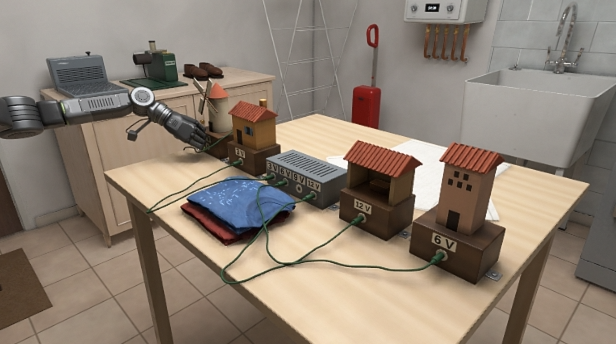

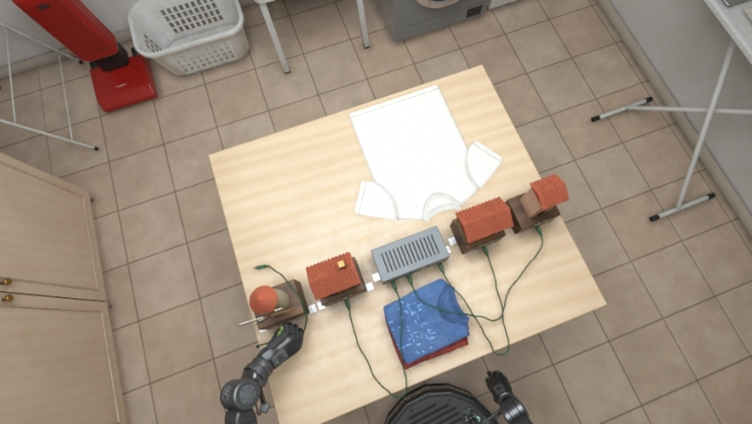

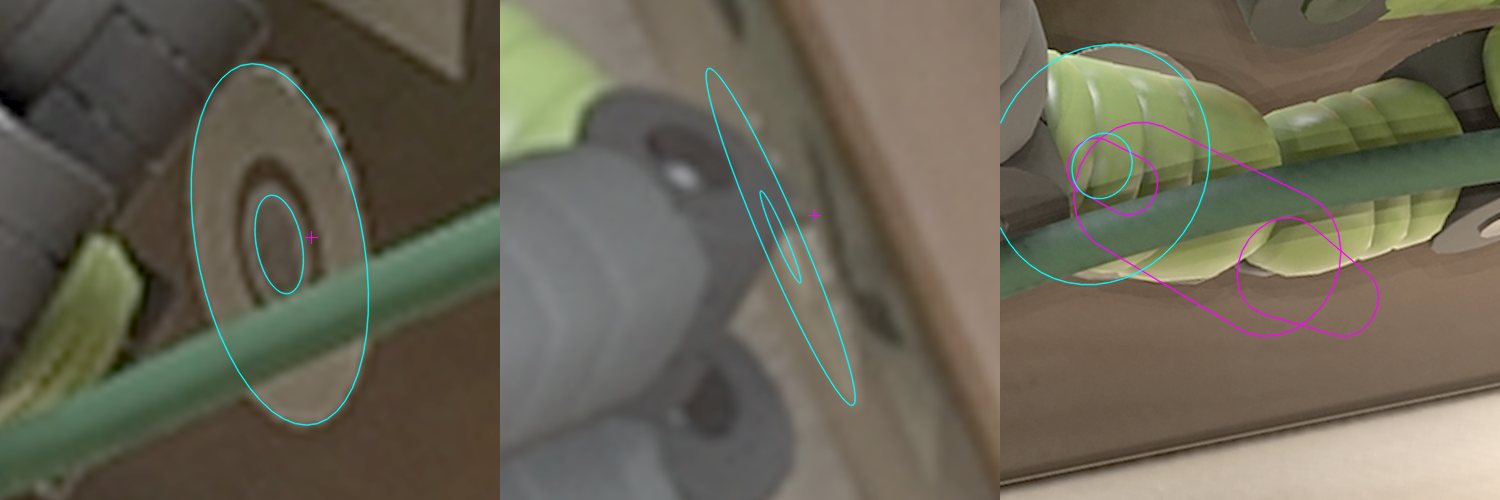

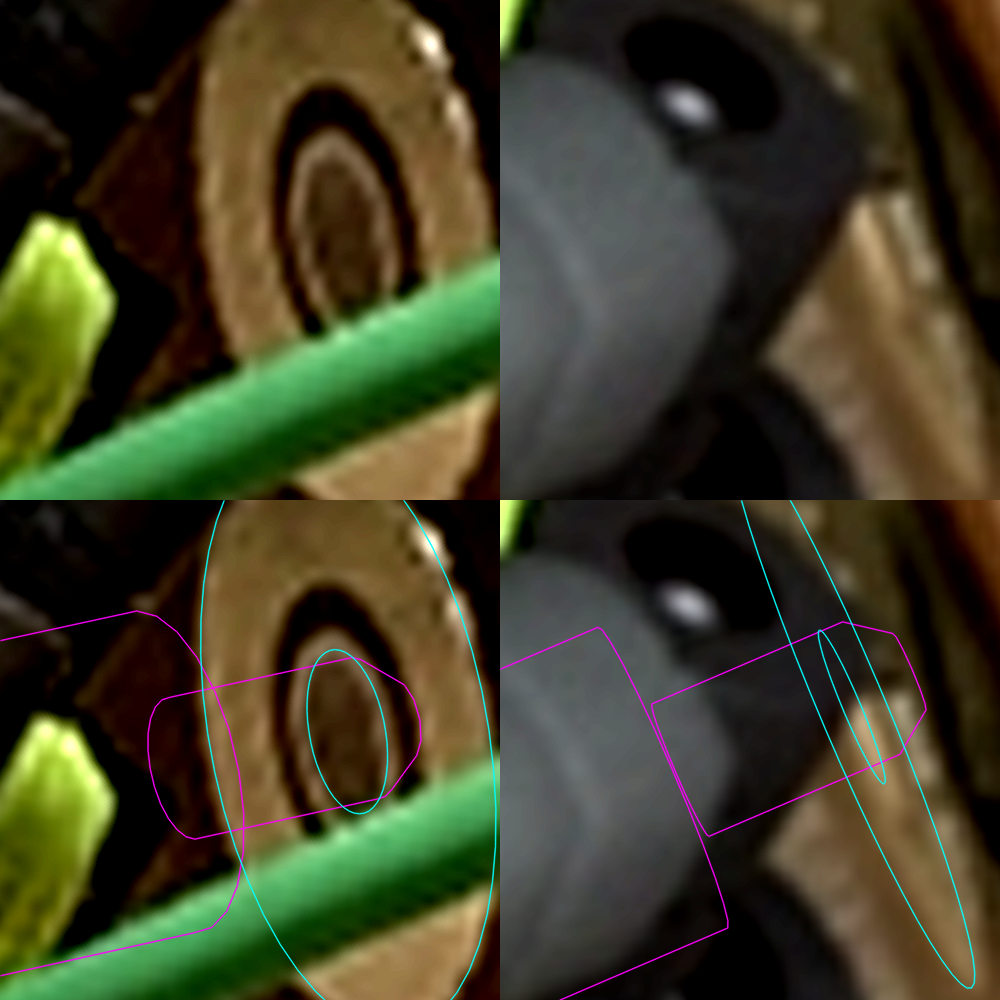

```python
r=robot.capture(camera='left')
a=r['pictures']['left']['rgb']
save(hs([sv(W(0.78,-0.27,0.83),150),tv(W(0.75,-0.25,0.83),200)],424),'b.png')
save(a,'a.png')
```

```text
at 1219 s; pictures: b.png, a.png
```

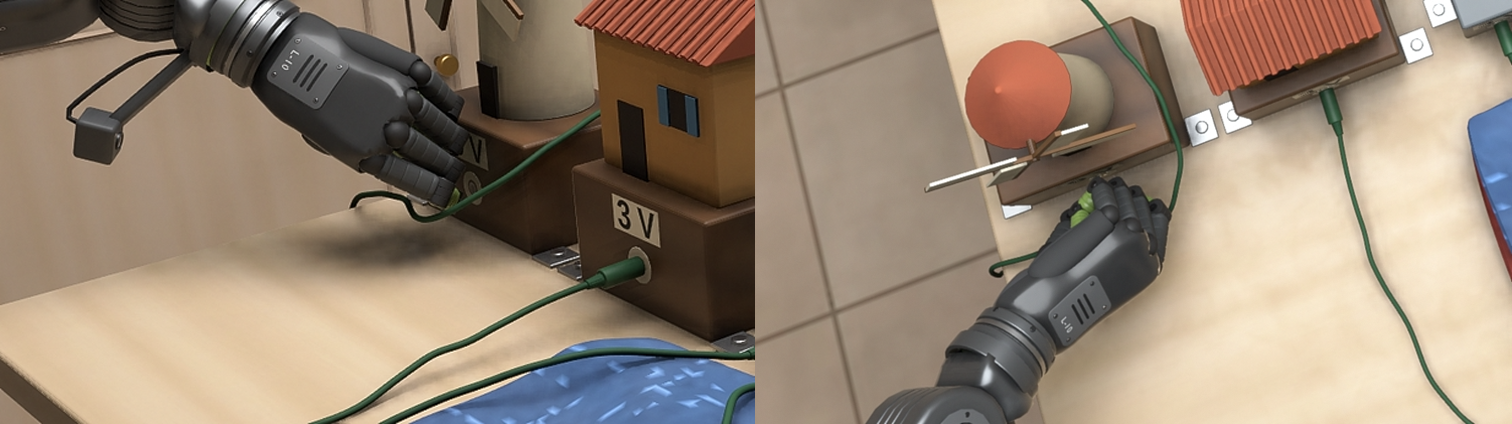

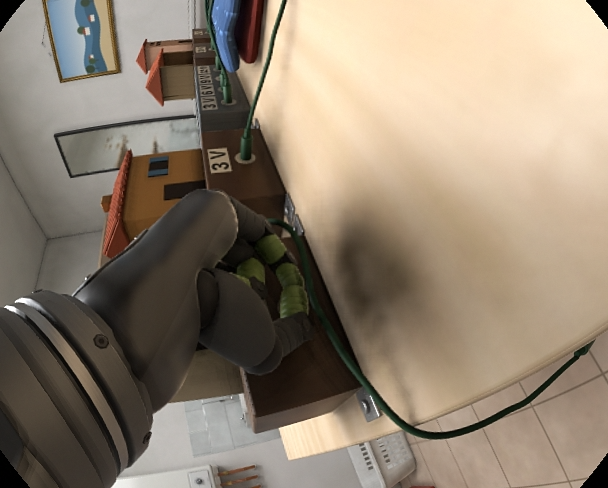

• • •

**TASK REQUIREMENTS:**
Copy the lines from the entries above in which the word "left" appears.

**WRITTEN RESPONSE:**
r=robot.capture(camera='left')
a=r['pictures']['left']['rgb']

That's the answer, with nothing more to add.